South Korean doctor and politician

Shin Hyun-young (born 17 November 1980) is a South Korean doctor specialised in Family medicine currently serving as a Democratic member of National Assembly.

== Background ==
In 2020 election, Shin was on the top of the list for then-Platform Party's proportional representation. Her nomination was in strict contrast to the vice president of Korea Medical Association who joined the main opposition's sister party for its proportional representation list but resigned after he was placed as the number 22 of the list. After the election, her party merged with its sister party, Democratic Party. She is now its deputy floor leader.
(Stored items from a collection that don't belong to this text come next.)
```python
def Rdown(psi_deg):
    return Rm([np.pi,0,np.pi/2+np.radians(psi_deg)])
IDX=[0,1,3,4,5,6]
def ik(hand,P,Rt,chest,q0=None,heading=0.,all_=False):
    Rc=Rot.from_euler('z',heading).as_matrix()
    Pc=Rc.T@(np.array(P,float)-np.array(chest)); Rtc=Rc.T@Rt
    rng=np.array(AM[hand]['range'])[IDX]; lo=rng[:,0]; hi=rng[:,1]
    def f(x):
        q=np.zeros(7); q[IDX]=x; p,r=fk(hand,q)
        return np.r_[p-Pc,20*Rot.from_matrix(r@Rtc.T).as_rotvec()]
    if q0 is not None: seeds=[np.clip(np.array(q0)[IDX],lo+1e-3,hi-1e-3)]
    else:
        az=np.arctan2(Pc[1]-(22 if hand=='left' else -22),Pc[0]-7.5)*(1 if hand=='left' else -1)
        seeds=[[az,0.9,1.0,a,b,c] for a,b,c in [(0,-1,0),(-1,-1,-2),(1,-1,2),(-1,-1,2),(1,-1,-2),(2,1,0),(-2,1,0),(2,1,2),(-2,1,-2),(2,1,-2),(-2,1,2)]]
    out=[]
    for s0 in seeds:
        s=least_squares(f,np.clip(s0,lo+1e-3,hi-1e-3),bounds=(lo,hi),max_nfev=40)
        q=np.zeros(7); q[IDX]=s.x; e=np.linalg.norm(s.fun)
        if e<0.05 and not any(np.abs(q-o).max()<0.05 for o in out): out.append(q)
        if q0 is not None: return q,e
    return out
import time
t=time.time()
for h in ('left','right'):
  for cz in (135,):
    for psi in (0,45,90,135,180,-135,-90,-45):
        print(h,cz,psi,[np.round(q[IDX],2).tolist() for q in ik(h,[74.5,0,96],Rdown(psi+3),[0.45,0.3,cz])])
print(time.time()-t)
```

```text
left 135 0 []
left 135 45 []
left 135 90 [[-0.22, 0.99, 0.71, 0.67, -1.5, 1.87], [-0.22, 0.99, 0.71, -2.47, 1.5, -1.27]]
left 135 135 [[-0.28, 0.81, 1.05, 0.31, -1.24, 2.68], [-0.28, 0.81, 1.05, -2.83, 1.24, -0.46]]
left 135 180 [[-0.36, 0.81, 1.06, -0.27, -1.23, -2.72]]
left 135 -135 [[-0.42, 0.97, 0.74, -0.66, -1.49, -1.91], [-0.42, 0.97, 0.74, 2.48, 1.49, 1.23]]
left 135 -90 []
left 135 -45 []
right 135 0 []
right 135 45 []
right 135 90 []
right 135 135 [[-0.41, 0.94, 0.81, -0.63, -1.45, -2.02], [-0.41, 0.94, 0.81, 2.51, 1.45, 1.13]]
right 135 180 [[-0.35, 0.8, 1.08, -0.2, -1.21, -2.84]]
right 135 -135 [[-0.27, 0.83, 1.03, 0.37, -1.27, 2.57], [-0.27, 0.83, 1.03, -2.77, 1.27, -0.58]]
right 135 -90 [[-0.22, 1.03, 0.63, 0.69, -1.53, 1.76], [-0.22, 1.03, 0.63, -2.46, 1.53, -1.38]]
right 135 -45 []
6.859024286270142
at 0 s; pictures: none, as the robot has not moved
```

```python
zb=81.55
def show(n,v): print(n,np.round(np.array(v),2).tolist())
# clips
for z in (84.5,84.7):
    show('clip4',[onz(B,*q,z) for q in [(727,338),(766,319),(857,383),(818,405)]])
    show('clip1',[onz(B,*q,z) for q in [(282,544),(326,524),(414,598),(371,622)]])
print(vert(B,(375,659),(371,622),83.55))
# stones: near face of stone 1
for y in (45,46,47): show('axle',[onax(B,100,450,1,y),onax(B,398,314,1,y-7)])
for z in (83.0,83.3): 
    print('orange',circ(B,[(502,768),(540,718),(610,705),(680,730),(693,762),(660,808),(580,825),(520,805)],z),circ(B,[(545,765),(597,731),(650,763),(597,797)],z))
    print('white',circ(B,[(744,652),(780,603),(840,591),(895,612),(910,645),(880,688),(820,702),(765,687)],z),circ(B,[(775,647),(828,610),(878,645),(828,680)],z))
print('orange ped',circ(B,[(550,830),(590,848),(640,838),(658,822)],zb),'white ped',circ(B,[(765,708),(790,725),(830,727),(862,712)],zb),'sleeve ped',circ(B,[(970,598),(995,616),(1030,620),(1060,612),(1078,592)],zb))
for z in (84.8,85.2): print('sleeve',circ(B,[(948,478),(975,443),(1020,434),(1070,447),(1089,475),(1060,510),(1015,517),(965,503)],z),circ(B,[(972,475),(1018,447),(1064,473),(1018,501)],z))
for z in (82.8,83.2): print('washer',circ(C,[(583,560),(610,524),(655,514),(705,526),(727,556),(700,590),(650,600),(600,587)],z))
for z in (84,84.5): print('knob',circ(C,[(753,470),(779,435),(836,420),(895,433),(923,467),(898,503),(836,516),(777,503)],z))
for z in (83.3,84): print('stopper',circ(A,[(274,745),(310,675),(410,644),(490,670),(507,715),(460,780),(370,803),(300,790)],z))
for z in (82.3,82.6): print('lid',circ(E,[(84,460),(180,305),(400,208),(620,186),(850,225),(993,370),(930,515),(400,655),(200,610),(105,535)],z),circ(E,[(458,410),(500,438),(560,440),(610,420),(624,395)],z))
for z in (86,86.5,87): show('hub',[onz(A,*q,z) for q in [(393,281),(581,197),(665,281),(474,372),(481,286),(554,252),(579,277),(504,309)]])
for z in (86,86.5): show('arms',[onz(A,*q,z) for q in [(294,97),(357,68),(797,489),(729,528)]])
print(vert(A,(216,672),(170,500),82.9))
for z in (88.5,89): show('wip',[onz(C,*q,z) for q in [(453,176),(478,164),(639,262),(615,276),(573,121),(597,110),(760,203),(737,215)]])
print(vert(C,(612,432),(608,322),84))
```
She is widely known to the public as the co-author of the article which synthesises information related to the recovery of the third COVID-19 patient in Korea treated with AIDS medicine.

Before entering politics, she was an assistant professor of family medicine at Hanyang University and led family medicine department at Myongji Hospital. Moreover, Shin was director of multiple medical associations - Korean Association of Family Medicine, Association of Healthcare for Korean Unification, Korean Medical Women's Association, Korean Intern Resident Association and finally - and largest - Korea Medical Association (KMA). She was also KMA's spokesperson.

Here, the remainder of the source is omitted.